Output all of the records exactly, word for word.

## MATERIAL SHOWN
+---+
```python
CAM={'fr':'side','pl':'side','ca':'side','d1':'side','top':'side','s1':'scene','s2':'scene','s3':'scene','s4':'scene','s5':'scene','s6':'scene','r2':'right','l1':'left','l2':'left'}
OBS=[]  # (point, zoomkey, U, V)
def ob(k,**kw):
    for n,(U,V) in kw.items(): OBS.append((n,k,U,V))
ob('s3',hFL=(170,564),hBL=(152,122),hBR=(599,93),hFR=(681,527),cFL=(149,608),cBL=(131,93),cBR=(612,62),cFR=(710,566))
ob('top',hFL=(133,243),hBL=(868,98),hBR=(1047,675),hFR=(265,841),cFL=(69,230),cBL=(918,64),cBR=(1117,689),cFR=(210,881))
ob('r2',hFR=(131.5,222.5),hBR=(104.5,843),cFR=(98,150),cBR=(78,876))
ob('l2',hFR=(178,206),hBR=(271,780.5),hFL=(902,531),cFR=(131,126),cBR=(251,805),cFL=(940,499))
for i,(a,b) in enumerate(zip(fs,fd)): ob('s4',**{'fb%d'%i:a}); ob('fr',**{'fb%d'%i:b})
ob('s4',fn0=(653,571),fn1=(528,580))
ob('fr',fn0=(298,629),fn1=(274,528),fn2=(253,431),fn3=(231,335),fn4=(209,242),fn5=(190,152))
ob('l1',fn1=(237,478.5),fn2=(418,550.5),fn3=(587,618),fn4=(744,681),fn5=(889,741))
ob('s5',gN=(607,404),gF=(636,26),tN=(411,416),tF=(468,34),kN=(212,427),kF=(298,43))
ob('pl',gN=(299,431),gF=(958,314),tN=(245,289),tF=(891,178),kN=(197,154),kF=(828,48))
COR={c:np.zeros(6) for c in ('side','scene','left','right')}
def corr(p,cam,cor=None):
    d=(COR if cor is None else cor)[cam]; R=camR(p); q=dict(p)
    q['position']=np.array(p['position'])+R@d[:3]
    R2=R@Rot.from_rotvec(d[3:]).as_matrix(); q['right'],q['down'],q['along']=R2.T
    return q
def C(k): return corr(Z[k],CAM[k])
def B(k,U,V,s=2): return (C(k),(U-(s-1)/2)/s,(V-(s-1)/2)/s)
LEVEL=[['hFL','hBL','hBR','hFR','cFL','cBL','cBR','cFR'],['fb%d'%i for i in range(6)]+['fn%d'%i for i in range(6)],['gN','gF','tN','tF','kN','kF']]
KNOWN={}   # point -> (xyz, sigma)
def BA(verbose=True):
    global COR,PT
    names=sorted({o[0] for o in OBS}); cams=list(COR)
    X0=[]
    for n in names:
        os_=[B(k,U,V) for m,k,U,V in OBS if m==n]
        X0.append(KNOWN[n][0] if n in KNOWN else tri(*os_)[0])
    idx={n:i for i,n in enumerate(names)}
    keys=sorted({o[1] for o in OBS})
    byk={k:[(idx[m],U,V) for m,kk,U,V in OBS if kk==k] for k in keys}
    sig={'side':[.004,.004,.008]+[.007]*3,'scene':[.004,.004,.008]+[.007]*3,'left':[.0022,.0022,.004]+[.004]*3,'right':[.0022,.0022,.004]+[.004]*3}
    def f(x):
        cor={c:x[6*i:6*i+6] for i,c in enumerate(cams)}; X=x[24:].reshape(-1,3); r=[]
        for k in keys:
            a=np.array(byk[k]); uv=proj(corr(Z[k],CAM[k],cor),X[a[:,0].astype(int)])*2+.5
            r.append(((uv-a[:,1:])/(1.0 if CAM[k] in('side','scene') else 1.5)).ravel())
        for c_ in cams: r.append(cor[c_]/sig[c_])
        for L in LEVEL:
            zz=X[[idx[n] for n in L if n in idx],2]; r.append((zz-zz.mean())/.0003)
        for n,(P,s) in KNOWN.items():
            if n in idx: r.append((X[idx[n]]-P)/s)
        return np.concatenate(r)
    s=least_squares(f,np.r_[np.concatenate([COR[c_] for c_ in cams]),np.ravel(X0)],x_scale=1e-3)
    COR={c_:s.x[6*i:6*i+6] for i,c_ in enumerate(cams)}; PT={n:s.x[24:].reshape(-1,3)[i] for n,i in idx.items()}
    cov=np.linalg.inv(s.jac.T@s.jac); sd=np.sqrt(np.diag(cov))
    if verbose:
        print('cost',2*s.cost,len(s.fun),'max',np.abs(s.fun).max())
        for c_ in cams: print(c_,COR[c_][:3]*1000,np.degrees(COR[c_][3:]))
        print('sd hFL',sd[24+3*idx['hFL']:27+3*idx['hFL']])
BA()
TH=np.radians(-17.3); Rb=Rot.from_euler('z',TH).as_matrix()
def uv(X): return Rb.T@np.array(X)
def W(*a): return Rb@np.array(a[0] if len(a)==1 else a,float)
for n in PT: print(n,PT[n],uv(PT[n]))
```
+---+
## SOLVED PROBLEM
```python
CAM={'fr':'side','pl':'side','ca':'side','d1':'side','top':'side','s1':'scene','s2':'scene','s3':'scene','s4':'scene','s5':'scene','s6':'scene','r2':'right','l1':'left','l2':'left'}
OBS=[]  # (point, zoomkey, U, V)
def ob(k,**kw):
    for n,(U,V) in kw.items(): OBS.append((n,k,U,V))
ob('s3',hFL=(170,564),hBL=(152,122),hBR=(599,93),hFR=(681,527),cFL=(149,608),cBL=(131,93),cBR=(612,62),cFR=(710,566))
ob('top',hFL=(133,243),hBL=(868,98),hBR=(1047,675),hFR=(265,841),cFL=(69,230),cBL=(918,64),cBR=(1117,689),cFR=(210,881))
ob('r2',hFR=(131.5,222.5),hBR=(104.5,843),cFR=(98,150),cBR=(78,876))
ob('l2',hFR=(178,206),hBR=(271,780.5),hFL=(902,531),cFR=(131,126),cBR=(251,805),cFL=(940,499))
for i,(a,b) in enumerate(zip(fs,fd)): ob('s4',**{'fb%d'%i:a}); ob('fr',**{'fb%d'%i:b})
ob('s4',fn0=(653,571),fn1=(528,580))
ob('fr',fn0=(298,629),fn1=(274,528),fn2=(253,431),fn3=(231,335),fn4=(209,242),fn5=(190,152))
ob('l1',fn1=(237,478.5),fn2=(418,550.5),fn3=(587,618),fn4=(744,681),fn5=(889,741))
ob('s5',gN=(607,404),gF=(636,26),tN=(411,416),tF=(468,34),kN=(212,427),kF=(298,43))
ob('pl',gN=(299,431),gF=(958,314),tN=(245,289),tF=(891,178),kN=(197,154),kF=(828,48))
COR={c:np.zeros(6) for c in ('side','scene','left','right')}
def corr(p,cam,cor=None):
    d=(COR if cor is None else cor)[cam]; R=camR(p); q=dict(p)
    q['position']=np.array(p['position'])+R@d[:3]
    R2=R@Rot.from_rotvec(d[3:]).as_matrix(); q['right'],q['down'],q['along']=R2.T
    return q
def C(k): return corr(Z[k],CAM[k])
def B(k,U,V,s=2): return (C(k),(U-(s-1)/2)/s,(V-(s-1)/2)/s)
LEVEL=[['hFL','hBL','hBR','hFR','cFL','cBL','cBR','cFR'],['fb%d'%i for i in range(6)]+['fn%d'%i for i in range(6)],['gN','gF','tN','tF','kN','kF']]
KNOWN={}   # point -> (xyz, sigma)
def BA(verbose=True):
    global COR,PT
    names=sorted({o[0] for o in OBS}); cams=list(COR)
    X0=[]
    for n in names:
        os_=[B(k,U,V) for m,k,U,V in OBS if m==n]
        X0.append(KNOWN[n][0] if n in KNOWN else tri(*os_)[0])
    idx={n:i for i,n in enumerate(names)}
    keys=sorted({o[1] for o in OBS})
    byk={k:[(idx[m],U,V) for m,kk,U,V in OBS if kk==k] for k in keys}
    sig={'side':[.004,.004,.008]+[.007]*3,'scene':[.004,.004,.008]+[.007]*3,'left':[.0022,.0022,.004]+[.004]*3,'right':[.0022,.0022,.004]+[.004]*3}
    def f(x):
        cor={c:x[6*i:6*i+6] for i,c in enumerate(cams)}; X=x[24:].reshape(-1,3); r=[]
        for k in keys:
            a=np.array(byk[k]); uv=proj(corr(Z[k],CAM[k],cor),X[a[:,0].astype(int)])*2+.5
            r.append(((uv-a[:,1:])/(1.0 if CAM[k] in('side','scene') else 1.5)).ravel())
        for c_ in cams: r.append(cor[c_]/sig[c_])
        for L in LEVEL:
            zz=X[[idx[n] for n in L if n in idx],2]; r.append((zz-zz.mean())/.0003)
        for n,(P,s) in KNOWN.items():
            if n in idx: r.append((X[idx[n]]-P)/s)
        return np.concatenate(r)
    s=least_squares(f,np.r_[np.concatenate([COR[c_] for c_ in cams]),np.ravel(X0)],x_scale=1e-3)
    COR={c_:s.x[6*i:6*i+6] for i,c_ in enumerate(cams)}; PT={n:s.x[24:].reshape(-1,3)[i] for n,i in idx.items()}
    cov=np.linalg.inv(s.jac.T@s.jac); sd=np.sqrt(np.diag(cov))
    if verbose:
        print('cost',2*s.cost,len(s.fun),'max',np.abs(s.fun).max())
        for c_ in cams: print(c_,COR[c_][:3]*1000,np.degrees(COR[c_][3:]))
        print('sd hFL',sd[24+3*idx['hFL']:27+3*idx['hFL']])
BA()
TH=np.radians(-17.3); Rb=Rot.from_euler('z',TH).as_matrix()
def uv(X): return Rb.T@np.array(X)
def W(*a): return Rb@np.array(a[0] if len(a)==1 else a,float)
for n in PT: print(n,PT[n],uv(PT[n]))
```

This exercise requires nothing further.